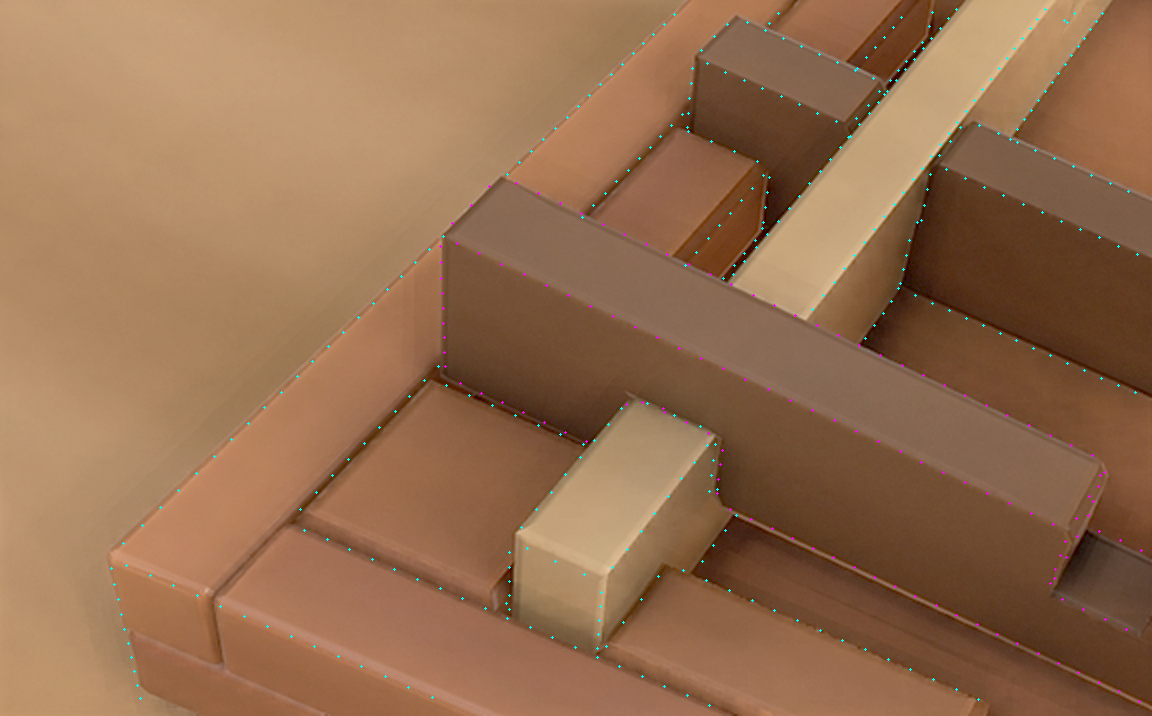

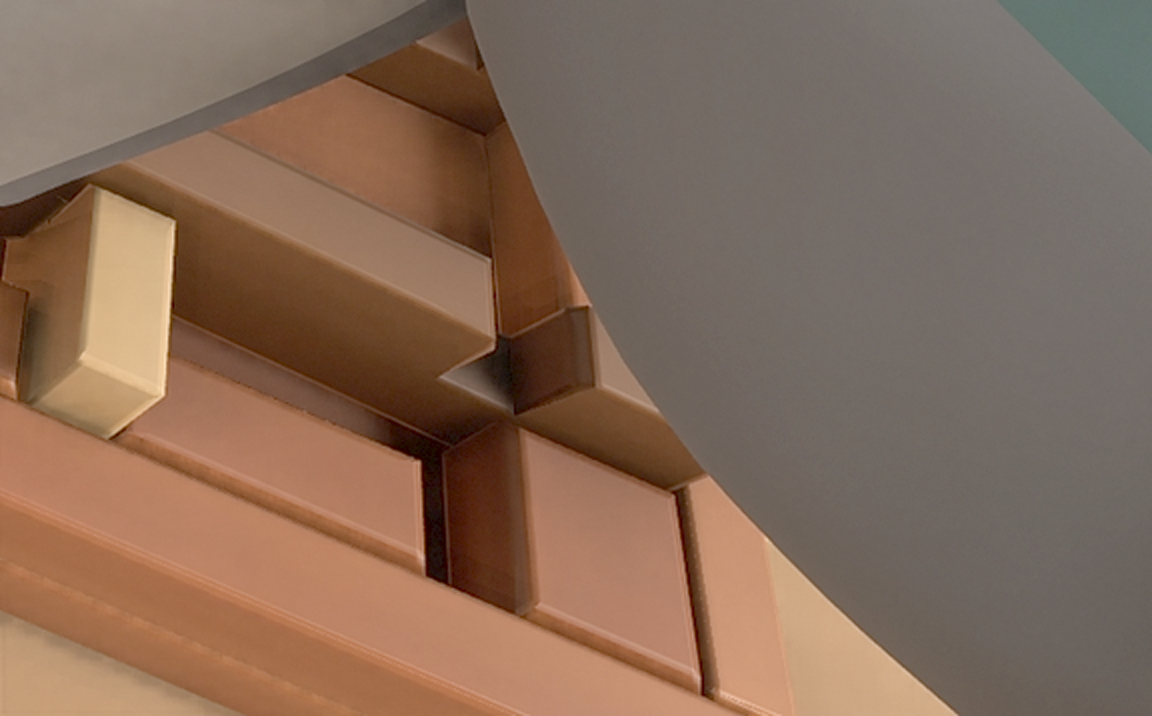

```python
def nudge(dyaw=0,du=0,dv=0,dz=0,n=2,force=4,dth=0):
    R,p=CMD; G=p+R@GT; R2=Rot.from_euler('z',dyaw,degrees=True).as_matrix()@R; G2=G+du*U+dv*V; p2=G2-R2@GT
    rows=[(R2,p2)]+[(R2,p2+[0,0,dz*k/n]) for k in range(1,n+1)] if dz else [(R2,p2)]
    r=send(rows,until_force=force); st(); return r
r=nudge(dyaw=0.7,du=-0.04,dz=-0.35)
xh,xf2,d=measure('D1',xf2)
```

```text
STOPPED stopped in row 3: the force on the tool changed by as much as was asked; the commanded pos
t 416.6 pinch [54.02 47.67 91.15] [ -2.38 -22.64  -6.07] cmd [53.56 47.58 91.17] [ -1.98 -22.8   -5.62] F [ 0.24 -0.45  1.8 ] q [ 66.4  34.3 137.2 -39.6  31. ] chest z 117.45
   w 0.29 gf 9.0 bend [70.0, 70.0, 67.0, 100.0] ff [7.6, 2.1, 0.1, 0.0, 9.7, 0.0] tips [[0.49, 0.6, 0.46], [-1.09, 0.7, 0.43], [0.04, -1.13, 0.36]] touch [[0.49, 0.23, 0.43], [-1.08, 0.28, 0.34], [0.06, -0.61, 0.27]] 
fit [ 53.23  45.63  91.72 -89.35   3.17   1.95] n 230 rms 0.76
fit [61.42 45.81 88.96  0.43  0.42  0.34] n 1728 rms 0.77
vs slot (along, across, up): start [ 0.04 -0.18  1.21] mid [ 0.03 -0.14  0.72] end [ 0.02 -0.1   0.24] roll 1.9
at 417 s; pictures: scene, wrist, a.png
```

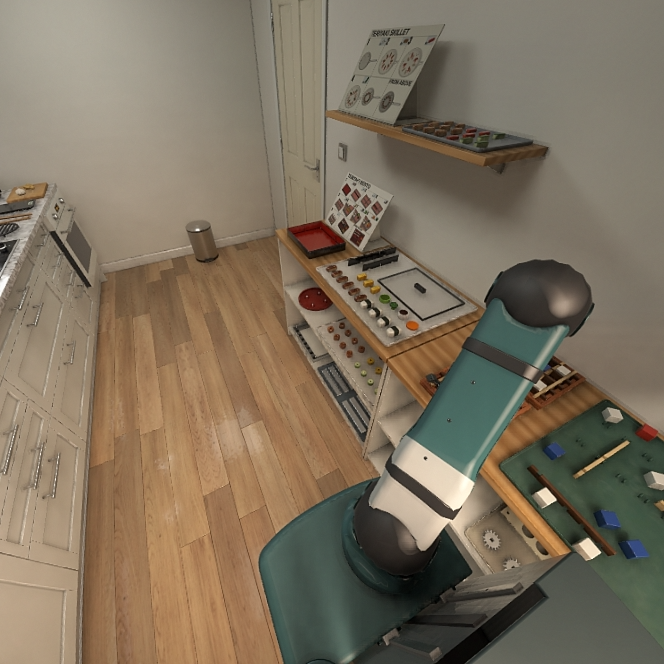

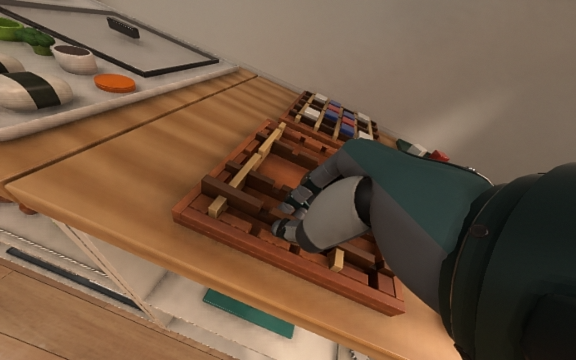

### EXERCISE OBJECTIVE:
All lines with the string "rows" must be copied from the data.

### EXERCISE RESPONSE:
    rows=[(R2,p2)]+[(R2,p2+[0,0,dz*k/n]) for k in range(1,n+1)] if dz else [(R2,p2)]
    r=send(rows,until_force=force); st(); return r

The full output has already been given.